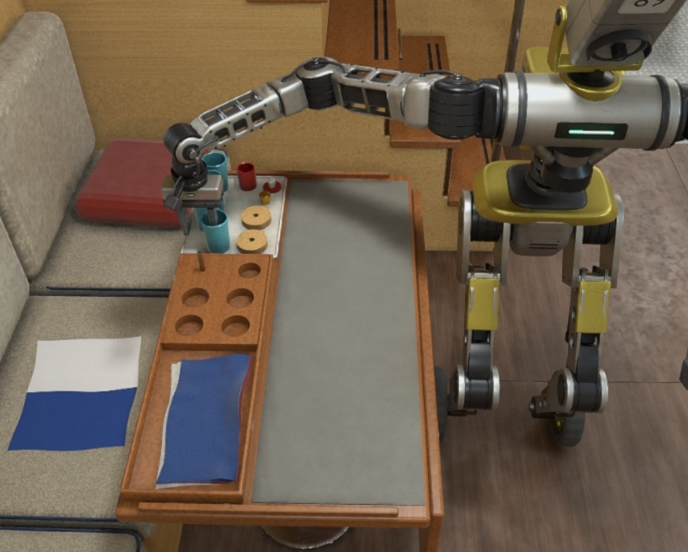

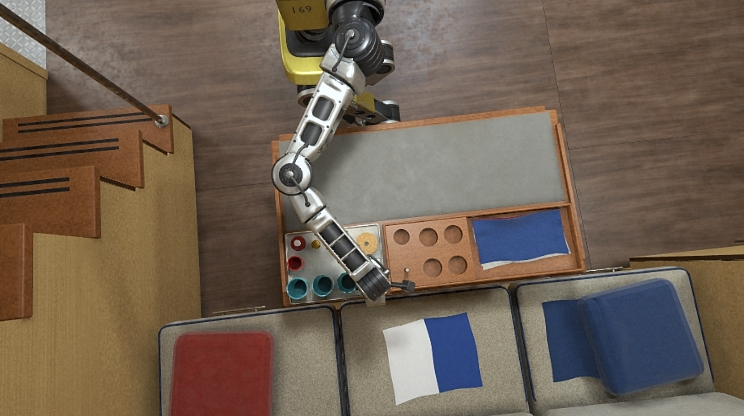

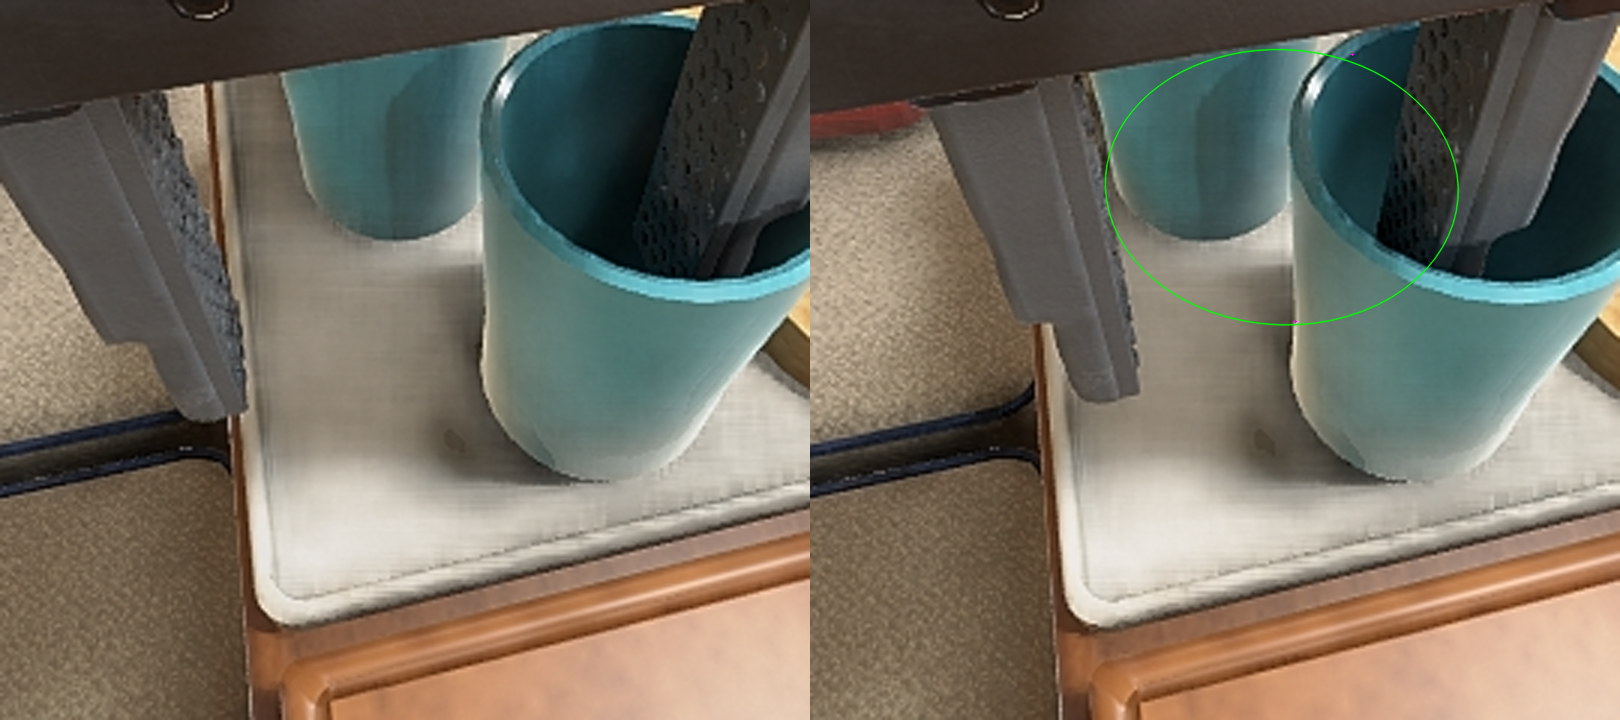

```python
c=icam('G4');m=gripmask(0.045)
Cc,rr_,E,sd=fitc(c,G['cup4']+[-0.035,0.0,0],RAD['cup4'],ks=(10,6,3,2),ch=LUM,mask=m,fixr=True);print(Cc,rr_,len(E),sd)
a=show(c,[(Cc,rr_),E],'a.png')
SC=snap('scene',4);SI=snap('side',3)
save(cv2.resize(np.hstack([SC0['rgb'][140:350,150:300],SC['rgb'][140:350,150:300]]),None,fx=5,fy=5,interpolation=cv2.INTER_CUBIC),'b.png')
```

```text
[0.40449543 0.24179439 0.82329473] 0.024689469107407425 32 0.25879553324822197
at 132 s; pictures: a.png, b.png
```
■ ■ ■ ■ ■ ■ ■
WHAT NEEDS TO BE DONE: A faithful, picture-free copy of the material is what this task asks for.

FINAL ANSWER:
```python
c=icam('G4');m=gripmask(0.045)
Cc,rr_,E,sd=fitc(c,G['cup4']+[-0.035,0.0,0],RAD['cup4'],ks=(10,6,3,2),ch=LUM,mask=m,fixr=True);print(Cc,rr_,len(E),sd)
a=show(c,[(Cc,rr_),E],'a.png')
SC=snap('scene',4);SI=snap('side',3)
save(cv2.resize(np.hstack([SC0['rgb'][140:350,150:300],SC['rgb'][140:350,150:300]]),None,fx=5,fy=5,interpolation=cv2.INTER_CUBIC),'b.png')
```

```text
[0.40449543 0.24179439 0.82329473] 0.024689469107407425 32 0.25879553324822197
at 132 s; pictures: a.png, b.png
```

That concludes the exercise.